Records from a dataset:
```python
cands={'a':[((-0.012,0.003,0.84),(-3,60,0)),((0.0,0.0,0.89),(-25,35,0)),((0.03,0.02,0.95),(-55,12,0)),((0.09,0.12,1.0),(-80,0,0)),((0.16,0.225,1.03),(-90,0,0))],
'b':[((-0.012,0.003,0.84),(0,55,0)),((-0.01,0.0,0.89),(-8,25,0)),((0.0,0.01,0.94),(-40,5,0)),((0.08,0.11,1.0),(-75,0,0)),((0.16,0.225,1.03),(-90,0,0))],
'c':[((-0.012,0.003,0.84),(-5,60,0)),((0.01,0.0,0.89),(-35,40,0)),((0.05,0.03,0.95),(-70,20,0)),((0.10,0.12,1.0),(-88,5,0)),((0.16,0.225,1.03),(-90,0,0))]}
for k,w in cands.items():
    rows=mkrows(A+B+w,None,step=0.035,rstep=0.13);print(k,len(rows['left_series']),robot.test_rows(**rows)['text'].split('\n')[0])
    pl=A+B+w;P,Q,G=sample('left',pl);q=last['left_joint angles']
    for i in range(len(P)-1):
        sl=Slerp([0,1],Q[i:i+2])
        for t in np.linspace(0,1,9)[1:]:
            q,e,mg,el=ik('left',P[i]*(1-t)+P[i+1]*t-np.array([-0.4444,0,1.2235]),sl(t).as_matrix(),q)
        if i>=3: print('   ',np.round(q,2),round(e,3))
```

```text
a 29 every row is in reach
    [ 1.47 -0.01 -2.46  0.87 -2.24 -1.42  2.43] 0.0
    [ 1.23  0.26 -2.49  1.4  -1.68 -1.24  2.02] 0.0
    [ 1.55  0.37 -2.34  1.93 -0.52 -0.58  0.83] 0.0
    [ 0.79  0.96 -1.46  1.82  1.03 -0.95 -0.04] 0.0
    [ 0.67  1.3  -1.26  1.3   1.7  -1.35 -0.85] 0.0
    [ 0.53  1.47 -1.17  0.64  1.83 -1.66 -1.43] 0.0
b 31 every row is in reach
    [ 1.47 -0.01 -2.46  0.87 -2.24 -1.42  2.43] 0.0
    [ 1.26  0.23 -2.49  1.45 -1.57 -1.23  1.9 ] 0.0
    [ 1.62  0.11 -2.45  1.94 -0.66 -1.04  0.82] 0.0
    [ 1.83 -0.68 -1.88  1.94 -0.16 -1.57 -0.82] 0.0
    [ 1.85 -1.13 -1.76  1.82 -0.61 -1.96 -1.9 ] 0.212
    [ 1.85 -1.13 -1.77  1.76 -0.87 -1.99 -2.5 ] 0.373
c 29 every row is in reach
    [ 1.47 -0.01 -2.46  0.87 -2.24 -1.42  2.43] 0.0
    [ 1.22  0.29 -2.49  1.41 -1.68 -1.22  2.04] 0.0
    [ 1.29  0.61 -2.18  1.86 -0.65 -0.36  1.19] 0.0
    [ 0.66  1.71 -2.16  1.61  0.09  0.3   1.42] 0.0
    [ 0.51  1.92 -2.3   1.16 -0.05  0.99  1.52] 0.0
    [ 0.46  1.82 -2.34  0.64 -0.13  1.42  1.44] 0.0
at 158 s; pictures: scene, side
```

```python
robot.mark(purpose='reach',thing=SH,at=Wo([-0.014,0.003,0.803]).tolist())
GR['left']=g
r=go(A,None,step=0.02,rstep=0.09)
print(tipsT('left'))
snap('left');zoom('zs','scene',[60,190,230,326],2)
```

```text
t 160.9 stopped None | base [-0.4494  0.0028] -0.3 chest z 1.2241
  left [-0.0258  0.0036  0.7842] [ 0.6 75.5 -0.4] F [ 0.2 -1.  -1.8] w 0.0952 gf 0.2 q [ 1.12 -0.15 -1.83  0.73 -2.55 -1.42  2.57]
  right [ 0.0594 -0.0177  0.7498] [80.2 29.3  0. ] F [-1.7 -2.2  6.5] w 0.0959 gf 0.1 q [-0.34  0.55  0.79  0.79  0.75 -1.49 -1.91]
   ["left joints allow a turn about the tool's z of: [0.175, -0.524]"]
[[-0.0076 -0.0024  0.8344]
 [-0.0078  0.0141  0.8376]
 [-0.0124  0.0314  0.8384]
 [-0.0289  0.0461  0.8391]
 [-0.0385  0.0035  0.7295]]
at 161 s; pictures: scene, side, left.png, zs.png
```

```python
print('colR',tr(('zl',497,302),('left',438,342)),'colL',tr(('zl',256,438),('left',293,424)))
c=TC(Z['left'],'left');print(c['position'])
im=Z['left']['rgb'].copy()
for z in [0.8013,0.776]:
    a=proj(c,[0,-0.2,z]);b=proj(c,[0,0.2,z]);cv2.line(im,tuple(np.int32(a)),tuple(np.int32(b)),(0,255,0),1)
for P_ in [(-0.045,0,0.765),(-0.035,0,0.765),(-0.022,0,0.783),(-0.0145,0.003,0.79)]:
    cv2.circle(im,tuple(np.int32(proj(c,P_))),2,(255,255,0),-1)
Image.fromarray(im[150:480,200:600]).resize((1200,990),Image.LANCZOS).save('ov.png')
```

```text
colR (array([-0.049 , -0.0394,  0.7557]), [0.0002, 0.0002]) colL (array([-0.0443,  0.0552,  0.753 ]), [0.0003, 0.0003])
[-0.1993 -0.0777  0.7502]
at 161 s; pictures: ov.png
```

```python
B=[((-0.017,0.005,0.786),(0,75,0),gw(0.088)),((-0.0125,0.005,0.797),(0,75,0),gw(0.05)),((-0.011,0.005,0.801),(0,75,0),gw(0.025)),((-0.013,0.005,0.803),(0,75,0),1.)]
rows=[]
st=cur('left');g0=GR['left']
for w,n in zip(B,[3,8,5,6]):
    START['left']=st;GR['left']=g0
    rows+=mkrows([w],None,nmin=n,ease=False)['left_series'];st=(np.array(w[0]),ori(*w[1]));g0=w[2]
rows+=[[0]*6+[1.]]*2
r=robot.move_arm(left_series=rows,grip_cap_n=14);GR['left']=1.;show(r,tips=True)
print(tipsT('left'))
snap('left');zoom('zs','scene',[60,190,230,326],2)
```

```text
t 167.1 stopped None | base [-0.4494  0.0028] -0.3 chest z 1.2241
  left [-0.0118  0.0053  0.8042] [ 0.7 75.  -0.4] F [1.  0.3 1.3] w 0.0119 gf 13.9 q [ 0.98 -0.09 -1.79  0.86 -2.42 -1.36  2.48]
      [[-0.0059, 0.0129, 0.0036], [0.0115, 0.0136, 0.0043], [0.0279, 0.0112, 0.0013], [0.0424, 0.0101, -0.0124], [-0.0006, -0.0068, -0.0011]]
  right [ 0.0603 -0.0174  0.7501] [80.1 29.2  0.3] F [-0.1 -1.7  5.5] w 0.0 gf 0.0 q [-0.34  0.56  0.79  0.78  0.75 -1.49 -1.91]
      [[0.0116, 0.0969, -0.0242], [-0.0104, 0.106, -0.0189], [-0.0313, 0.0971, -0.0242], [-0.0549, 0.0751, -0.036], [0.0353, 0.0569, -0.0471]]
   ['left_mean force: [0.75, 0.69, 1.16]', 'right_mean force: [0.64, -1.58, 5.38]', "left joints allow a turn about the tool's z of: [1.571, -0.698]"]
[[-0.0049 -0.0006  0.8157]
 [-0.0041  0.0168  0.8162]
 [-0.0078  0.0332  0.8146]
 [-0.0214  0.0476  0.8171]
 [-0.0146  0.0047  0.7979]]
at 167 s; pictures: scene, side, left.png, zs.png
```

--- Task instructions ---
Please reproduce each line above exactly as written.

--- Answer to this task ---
```python
cands={'a':[((-0.012,0.003,0.84),(-3,60,0)),((0.0,0.0,0.89),(-25,35,0)),((0.03,0.02,0.95),(-55,12,0)),((0.09,0.12,1.0),(-80,0,0)),((0.16,0.225,1.03),(-90,0,0))],
'b':[((-0.012,0.003,0.84),(0,55,0)),((-0.01,0.0,0.89),(-8,25,0)),((0.0,0.01,0.94),(-40,5,0)),((0.08,0.11,1.0),(-75,0,0)),((0.16,0.225,1.03),(-90,0,0))],
'c':[((-0.012,0.003,0.84),(-5,60,0)),((0.01,0.0,0.89),(-35,40,0)),((0.05,0.03,0.95),(-70,20,0)),((0.10,0.12,1.0),(-88,5,0)),((0.16,0.225,1.03),(-90,0,0))]}
for k,w in cands.items():
    rows=mkrows(A+B+w,None,step=0.035,rstep=0.13);print(k,len(rows['left_series']),robot.test_rows(**rows)['text'].split('\n')[0])
    pl=A+B+w;P,Q,G=sample('left',pl);q=last['left_joint angles']
    for i in range(len(P)-1):
        sl=Slerp([0,1],Q[i:i+2])
        for t in np.linspace(0,1,9)[1:]:
            q,e,mg,el=ik('left',P[i]*(1-t)+P[i+1]*t-np.array([-0.4444,0,1.2235]),sl(t).as_matrix(),q)
        if i>=3: print('   ',np.round(q,2),round(e,3))
```

```text
a 29 every row is in reach
    [ 1.47 -0.01 -2.46  0.87 -2.24 -1.42  2.43] 0.0
    [ 1.23  0.26 -2.49  1.4  -1.68 -1.24  2.02] 0.0
    [ 1.55  0.37 -2.34  1.93 -0.52 -0.58  0.83] 0.0
    [ 0.79  0.96 -1.46  1.82  1.03 -0.95 -0.04] 0.0
    [ 0.67  1.3  -1.26  1.3   1.7  -1.35 -0.85] 0.0
    [ 0.53  1.47 -1.17  0.64  1.83 -1.66 -1.43] 0.0
b 31 every row is in reach
    [ 1.47 -0.01 -2.46  0.87 -2.24 -1.42  2.43] 0.0
    [ 1.26  0.23 -2.49  1.45 -1.57 -1.23  1.9 ] 0.0
    [ 1.62  0.11 -2.45  1.94 -0.66 -1.04  0.82] 0.0
    [ 1.83 -0.68 -1.88  1.94 -0.16 -1.57 -0.82] 0.0
    [ 1.85 -1.13 -1.76  1.82 -0.61 -1.96 -1.9 ] 0.212
    [ 1.85 -1.13 -1.77  1.76 -0.87 -1.99 -2.5 ] 0.373
c 29 every row is in reach
    [ 1.47 -0.01 -2.46  0.87 -2.24 -1.42  2.43] 0.0
    [ 1.22  0.29 -2.49  1.41 -1.68 -1.22  2.04] 0.0
    [ 1.29  0.61 -2.18  1.86 -0.65 -0.36  1.19] 0.0
    [ 0.66  1.71 -2.16  1.61  0.09  0.3   1.42] 0.0
    [ 0.51  1.92 -2.3   1.16 -0.05  0.99  1.52] 0.0
    [ 0.46  1.82 -2.34  0.64 -0.13  1.42  1.44] 0.0
at 158 s; pictures: scene, side
```

```python
robot.mark(purpose='reach',thing=SH,at=Wo([-0.014,0.003,0.803]).tolist())
GR['left']=g
r=go(A,None,step=0.02,rstep=0.09)
print(tipsT('left'))
snap('left');zoom('zs','scene',[60,190,230,326],2)
```

```text
t 160.9 stopped None | base [-0.4494  0.0028] -0.3 chest z 1.2241
  left [-0.0258  0.0036  0.7842] [ 0.6 75.5 -0.4] F [ 0.2 -1.  -1.8] w 0.0952 gf 0.2 q [ 1.12 -0.15 -1.83  0.73 -2.55 -1.42  2.57]
  right [ 0.0594 -0.0177  0.7498] [80.2 29.3  0. ] F [-1.7 -2.2  6.5] w 0.0959 gf 0.1 q [-0.34  0.55  0.79  0.79  0.75 -1.49 -1.91]
   ["left joints allow a turn about the tool's z of: [0.175, -0.524]"]
[[-0.0076 -0.0024  0.8344]
 [-0.0078  0.0141  0.8376]
 [-0.0124  0.0314  0.8384]
 [-0.0289  0.0461  0.8391]
 [-0.0385  0.0035  0.7295]]
at 161 s; pictures: scene, side, left.png, zs.png
```

```python
print('colR',tr(('zl',497,302),('left',438,342)),'colL',tr(('zl',256,438),('left',293,424)))
c=TC(Z['left'],'left');print(c['position'])
im=Z['left']['rgb'].copy()
for z in [0.8013,0.776]:
    a=proj(c,[0,-0.2,z]);b=proj(c,[0,0.2,z]);cv2.line(im,tuple(np.int32(a)),tuple(np.int32(b)),(0,255,0),1)
for P_ in [(-0.045,0,0.765),(-0.035,0,0.765),(-0.022,0,0.783),(-0.0145,0.003,0.79)]:
    cv2.circle(im,tuple(np.int32(proj(c,P_))),2,(255,255,0),-1)
Image.fromarray(im[150:480,200:600]).resize((1200,990),Image.LANCZOS).save('ov.png')
```

```text
colR (array([-0.049 , -0.0394,  0.7557]), [0.0002, 0.0002]) colL (array([-0.0443,  0.0552,  0.753 ]), [0.0003, 0.0003])
[-0.1993 -0.0777  0.7502]
at 161 s; pictures: ov.png
```

```python
B=[((-0.017,0.005,0.786),(0,75,0),gw(0.088)),((-0.0125,0.005,0.797),(0,75,0),gw(0.05)),((-0.011,0.005,0.801),(0,75,0),gw(0.025)),((-0.013,0.005,0.803),(0,75,0),1.)]
rows=[]
st=cur('left');g0=GR['left']
for w,n in zip(B,[3,8,5,6]):
    START['left']=st;GR['left']=g0
    rows+=mkrows([w],None,nmin=n,ease=False)['left_series'];st=(np.array(w[0]),ori(*w[1]));g0=w[2]
rows+=[[0]*6+[1.]]*2
r=robot.move_arm(left_series=rows,grip_cap_n=14);GR['left']=1.;show(r,tips=True)
print(tipsT('left'))
snap('left');zoom('zs','scene',[60,190,230,326],2)
```

```text
t 167.1 stopped None | base [-0.4494  0.0028] -0.3 chest z 1.2241
  left [-0.0118  0.0053  0.8042] [ 0.7 75.  -0.4] F [1.  0.3 1.3] w 0.0119 gf 13.9 q [ 0.98 -0.09 -1.79  0.86 -2.42 -1.36  2.48]
      [[-0.0059, 0.0129, 0.0036], [0.0115, 0.0136, 0.0043], [0.0279, 0.0112, 0.0013], [0.0424, 0.0101, -0.0124], [-0.0006, -0.0068, -0.0011]]
  right [ 0.0603 -0.0174  0.7501] [80.1 29.2  0.3] F [-0.1 -1.7  5.5] w 0.0 gf 0.0 q [-0.34  0.56  0.79  0.78  0.75 -1.49 -1.91]
      [[0.0116, 0.0969, -0.0242], [-0.0104, 0.106, -0.0189], [-0.0313, 0.0971, -0.0242], [-0.0549, 0.0751, -0.036], [0.0353, 0.0569, -0.0471]]
   ['left_mean force: [0.75, 0.69, 1.16]', 'right_mean force: [0.64, -1.58, 5.38]', "left joints allow a turn about the tool's z of: [1.571, -0.698]"]
[[-0.0049 -0.0006  0.8157]
 [-0.0041  0.0168  0.8162]
 [-0.0078  0.0332  0.8146]
 [-0.0214  0.0476  0.8171]
 [-0.0146  0.0047  0.7979]]
at 167 s; pictures: scene, side, left.png, zs.png
```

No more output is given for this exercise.